Sally Cave has owned and run Costrong Fruit Farm for the last 42 years. However, it was not the profession that she started her working life with.

Sally trained as a nurse. Starting to learn her craft at the prestigious Guys Hospital in London, she rapidly gained experience in maternity, paediatrics and finally oncology nursing. She worked for the RAF during their involvement at The King Edward VII hospital over at Midhurst, specialising in the oncology wards, where she gained the love of so many patients and the respect of the doctors who she worked with. This work was acknowledged with a Commendation issued by the Air Officer Commanding Chief, RAF.

In 1980 she married Colonel AH Cave, MBE who owned and ran Costrong Farm in Kirdford. Sadly, he died two years later and Sally was left with a terrible dilemma. Let the farm be sold and her husband’s dreams be lost, or continue with the effort he had poured into making the farm an example of modern growing.
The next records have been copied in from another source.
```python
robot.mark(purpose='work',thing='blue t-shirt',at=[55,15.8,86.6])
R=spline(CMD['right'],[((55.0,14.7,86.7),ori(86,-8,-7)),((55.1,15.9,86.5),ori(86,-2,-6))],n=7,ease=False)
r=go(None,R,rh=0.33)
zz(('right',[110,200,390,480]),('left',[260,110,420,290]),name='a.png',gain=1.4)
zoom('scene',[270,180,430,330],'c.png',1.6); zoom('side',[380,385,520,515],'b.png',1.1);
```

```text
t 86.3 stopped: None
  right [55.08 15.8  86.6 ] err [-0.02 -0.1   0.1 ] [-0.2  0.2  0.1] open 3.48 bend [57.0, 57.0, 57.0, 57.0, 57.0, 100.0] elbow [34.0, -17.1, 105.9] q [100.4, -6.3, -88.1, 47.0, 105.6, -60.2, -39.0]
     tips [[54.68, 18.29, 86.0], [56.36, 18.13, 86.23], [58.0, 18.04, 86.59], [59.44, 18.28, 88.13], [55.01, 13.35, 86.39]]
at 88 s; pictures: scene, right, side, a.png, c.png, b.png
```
She decided to continue.

She asked me if I would continue as the farm’s manager, and I’m so pleased that I agreed to stay, a decision I’ve never once regretted.

It meant her leaving the comfort of the skills she knew so well, and acquiring a knowledge of a whole new venture in a very fast learning curve though, I should add, she did now and then return to hospital life by giving lectures to young nurses at the training hospitals in London, passing on the knowledge of so many years of devoted service.
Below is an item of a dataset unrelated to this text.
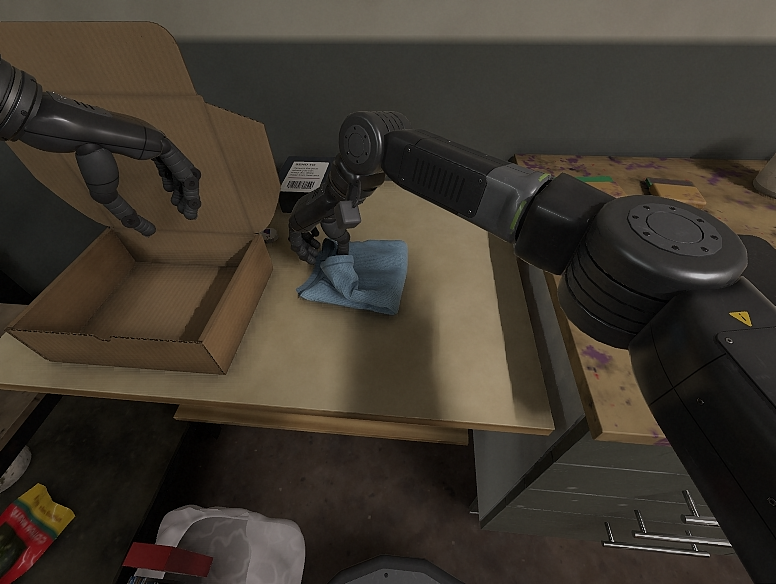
To show how quickly she was accepted by her fellow growers in the fruit world can be demonstrated by the fact that just two years later she was invited to become an Associate Member of the Institute of Horticulture. The fruit growing community is a tight knit group, and this invitation shows the respect fellow growers felt for the contribution she had made to the industry in such a short time.

She became the Secretary of the West Sussex Fruit Group and a Director of Kirdford Growers –the oldest fruit cooperative in the country.

The farm’s shop ran seven days a week, with the glasshouses producing salad crops, raspberries and strawberries, a range of bedding and pot plants, as well as grapes, figs and peaches as the seasons allowed.

We were exceedingly proud for several years, supplying early strawberries to Buckingham Palace for its garden parties. (They had to be picked with two inch long strigs so they could be eaten with white gloves on.)

40 varieties of apples and pears came from the orchards, building to a total of between 250300 tons of fruit a year. This huge crop needed the wonderful help of so many village folk who attended the harvest for so many years.

In so many of those years Sally became a familiar figure at harvest time, wandering the orchards chatting with the pickers, paying them their wages, and discussing their problems. At the end of each season she arranged the wonderful pickers party where a spit-roast lamb and flowing wine would celebrate another year at the farm.

Sadly those wonderful orchards have now gone. Just a few ancient trees remain to mark the passing of a way of life that so many enjoyed for so many generations.

The farm still goes on though. The usual mountain of paper to wade through as red tape must always be dealt with.

Now in her 90th year there was no way Sally was going to let the demise of the fruit industry in our area stop her determination to keep Costrong Farm going. Now sheep roam the meadows and a local nursery uses the glasshouses to grow plants for garden centre sales. Nursing Sister to Farmer. Two so very different ways of life. Respect!